Nego do Borel é outro que usa a latinidade em seus trabalhos. O mais novo single, Você partiu meu coração, com Wesley Safadão e Anitta, pode ser considerado reggaeton, assim como as faixas mais antigas Não me deixe sozinho e Essa vai além. No mundo do funk, o gênero ainda ganhou versões de Tati Zaqui, em Rebelde e abusada; Duduzinho, em Faço o que eu quero; MC Gui, em Ela é perfeita; Delano, em Remexe, mexe; e Ludmilla, nas canções Sou eu e Homem é homem, essa última gravada com o sertanejo Gusttavo Lima.

 

Sucesso do reggaeton no Brasil

 

Para Lucas, da dupla Lucas e Orelha, o motivo do sucesso no reggaeton no Brasil tem a ver com o fato de ser um ritmo dançante, alegre e que lembra o forró, vertente conhecida no país e que tem tido mais repercussão com a força de nomes como Simone & Simaria, Wesley Safadão, Márcia Fellipe e Aviões do Forró. “O ritmo lembra muito o forró, mas com uma coisa eletrônica, sem banda. Tem tudo a ver com o Brasil e os artistas souberam adequar a batida dentro da cultura brasileira”, explica.


Além disso, ele vê também como uma forma de internacionalização da carreira dos brasileiros. “Não é um ritmo regional, nem nacional, é mundial. No nosso clipe mesmo de Essa novinha tem comentários de gringos. Então a gente sabe que ajuda na internacionalização de uma carreira”, completa Lucas.

O que é?
O ritmo surgiu no Panamá nos anos 1970 por conta da imigração do povo jamaicano, que começou a produzir canções de reggae em espanhol. Nos anos 1990 ganhou força em Porto Rico e pelo restante da América Central. É uma grande união de vertentes passando pelo reggae, ragga, rap e dancehall.

Principais representantes
J. Balvin

O cantor colombiano começou a carreira em 2010 lançando o álbum Real.

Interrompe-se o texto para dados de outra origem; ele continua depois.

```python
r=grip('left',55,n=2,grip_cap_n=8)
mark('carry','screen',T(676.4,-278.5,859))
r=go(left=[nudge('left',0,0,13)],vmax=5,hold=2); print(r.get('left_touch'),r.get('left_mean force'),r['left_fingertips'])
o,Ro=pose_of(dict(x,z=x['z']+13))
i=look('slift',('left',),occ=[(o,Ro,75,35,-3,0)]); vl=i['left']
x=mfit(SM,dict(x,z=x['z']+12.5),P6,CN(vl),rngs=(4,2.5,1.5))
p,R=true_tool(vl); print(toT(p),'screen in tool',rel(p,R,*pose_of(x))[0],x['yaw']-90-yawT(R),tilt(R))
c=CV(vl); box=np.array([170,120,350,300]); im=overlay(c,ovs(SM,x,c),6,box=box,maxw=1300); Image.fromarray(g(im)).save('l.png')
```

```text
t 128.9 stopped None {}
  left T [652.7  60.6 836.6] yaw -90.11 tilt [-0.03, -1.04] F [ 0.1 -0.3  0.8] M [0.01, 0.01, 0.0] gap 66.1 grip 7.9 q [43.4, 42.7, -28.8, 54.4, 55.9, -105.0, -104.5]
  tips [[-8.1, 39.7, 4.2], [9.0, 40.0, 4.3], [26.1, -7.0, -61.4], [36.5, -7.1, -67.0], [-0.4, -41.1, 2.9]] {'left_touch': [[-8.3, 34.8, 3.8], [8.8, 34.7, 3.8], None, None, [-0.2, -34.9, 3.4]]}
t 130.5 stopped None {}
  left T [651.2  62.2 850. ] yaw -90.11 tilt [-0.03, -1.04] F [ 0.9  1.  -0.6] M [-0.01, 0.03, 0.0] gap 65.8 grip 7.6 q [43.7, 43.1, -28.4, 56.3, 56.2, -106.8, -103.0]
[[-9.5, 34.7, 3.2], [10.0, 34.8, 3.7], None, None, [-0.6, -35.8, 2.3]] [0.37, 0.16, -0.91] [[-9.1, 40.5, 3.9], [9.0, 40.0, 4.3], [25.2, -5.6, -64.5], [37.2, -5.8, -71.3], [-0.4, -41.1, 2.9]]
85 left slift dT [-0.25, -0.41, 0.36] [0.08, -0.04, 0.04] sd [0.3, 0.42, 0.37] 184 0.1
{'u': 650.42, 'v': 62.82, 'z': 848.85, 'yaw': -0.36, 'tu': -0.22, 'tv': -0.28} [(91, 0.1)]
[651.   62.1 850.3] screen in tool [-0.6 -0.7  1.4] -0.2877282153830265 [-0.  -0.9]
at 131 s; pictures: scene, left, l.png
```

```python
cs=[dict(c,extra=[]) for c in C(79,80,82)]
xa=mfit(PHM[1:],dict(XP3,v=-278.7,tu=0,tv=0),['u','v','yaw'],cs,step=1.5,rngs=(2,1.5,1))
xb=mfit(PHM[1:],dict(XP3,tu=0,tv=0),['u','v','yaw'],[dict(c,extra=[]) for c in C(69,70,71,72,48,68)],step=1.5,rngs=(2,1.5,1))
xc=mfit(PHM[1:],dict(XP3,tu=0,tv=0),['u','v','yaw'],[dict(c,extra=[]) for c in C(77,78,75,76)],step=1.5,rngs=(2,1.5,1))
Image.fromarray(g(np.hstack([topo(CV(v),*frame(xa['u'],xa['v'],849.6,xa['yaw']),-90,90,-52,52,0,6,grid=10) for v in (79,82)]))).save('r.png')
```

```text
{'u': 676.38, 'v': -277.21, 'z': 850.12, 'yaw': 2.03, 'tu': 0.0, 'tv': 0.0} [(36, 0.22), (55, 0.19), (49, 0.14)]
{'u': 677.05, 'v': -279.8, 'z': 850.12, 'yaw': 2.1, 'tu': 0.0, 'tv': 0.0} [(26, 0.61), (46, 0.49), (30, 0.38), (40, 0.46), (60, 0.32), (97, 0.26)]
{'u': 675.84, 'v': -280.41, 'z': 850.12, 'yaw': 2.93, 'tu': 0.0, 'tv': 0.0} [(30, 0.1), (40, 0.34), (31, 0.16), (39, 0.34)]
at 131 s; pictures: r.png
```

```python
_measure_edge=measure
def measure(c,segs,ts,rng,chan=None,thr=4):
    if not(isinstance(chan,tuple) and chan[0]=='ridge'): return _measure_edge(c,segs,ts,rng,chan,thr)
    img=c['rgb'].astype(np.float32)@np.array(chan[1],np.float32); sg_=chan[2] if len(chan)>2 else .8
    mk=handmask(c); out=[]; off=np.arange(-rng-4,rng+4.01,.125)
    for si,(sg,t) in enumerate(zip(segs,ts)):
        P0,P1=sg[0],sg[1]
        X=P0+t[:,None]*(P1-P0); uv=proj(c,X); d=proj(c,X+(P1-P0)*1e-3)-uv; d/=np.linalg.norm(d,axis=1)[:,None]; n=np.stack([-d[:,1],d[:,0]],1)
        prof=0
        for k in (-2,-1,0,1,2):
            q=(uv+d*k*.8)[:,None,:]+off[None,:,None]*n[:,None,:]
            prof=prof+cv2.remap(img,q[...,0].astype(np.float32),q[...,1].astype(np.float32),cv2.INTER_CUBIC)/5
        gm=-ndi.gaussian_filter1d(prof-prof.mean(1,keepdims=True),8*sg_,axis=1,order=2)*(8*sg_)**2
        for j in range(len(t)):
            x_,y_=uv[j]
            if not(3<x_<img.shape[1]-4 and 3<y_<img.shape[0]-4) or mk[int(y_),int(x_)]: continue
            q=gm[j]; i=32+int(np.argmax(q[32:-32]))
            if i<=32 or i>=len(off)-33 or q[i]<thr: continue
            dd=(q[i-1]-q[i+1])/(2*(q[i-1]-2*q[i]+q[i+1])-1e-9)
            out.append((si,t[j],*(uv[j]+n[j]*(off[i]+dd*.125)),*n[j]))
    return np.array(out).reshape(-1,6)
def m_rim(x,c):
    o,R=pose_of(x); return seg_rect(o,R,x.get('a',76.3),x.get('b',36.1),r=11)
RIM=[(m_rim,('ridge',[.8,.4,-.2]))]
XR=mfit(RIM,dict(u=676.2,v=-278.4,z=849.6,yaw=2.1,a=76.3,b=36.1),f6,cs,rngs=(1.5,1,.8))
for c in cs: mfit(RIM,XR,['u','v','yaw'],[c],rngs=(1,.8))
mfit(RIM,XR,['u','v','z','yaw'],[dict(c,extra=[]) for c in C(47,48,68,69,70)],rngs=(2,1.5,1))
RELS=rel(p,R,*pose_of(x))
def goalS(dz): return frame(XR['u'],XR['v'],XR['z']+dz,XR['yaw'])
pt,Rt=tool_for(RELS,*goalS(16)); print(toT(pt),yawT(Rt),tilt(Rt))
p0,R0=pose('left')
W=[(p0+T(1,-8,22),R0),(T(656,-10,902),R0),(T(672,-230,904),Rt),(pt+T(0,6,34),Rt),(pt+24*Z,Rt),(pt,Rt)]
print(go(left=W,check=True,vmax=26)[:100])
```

O sucesso veio três anos depois após divulgar o single 6 AM. Desde então, tem repercussão nos Estados Unidos e na América Latina. Gravou com nomes como Ariana Grande e Justin Bieber. É de Balvin a versão latina de Sorry. Além disso, fez parceiras com Anitta e com Projota, a canção Tranquila.

Daddy Yankee
O porto-riquenho conquistou espaço internacionalmente ao gravar faixas de reggaeton tanto em espanhol quanto em inglês. Sua carreira teve início nos anos 1990 investindo primeiramente no hip-hop latino. Não deu muito certo. Então, ele passou a cantar reggaeton e estourou com o hit Gasolina. Entre seus principais trabalhos estão Shaky shaky, Limbo e Corazón, em parceria com a brasileira Claudia Leitte.

Nicky Jam
O cantor pode ser considerado um dos primeiros americanos a cantar reggaeton. Ele chegou a ter uma dupla com Daddy Yankee, mas os artistas se separaram em 2004 e, cada um, seguiu em carreira solo. Atualmente morando em Medellín, na Colômbia, é um dos nomes fortes no ritmo. O novo álbum, intitulado Fênix, é um dos líderes de vendas digitais no Brasil. O disco tem canções como El ganador e Amor prohibido.

Maluma
Antes mesmo de gravar com Anitta, o cantor fez uma parceria com outro brasileiro, o sertanejo Lucas Lucco na canção Princesinha. Grande nome do reggaeton, ele tem bombado no Brasil e no mundo com a música Chantaje, um dueto com a também colombiana Shakira. Mas também tem outros hits do estilo, como Borro cassette, Sin contrato e El perdedor.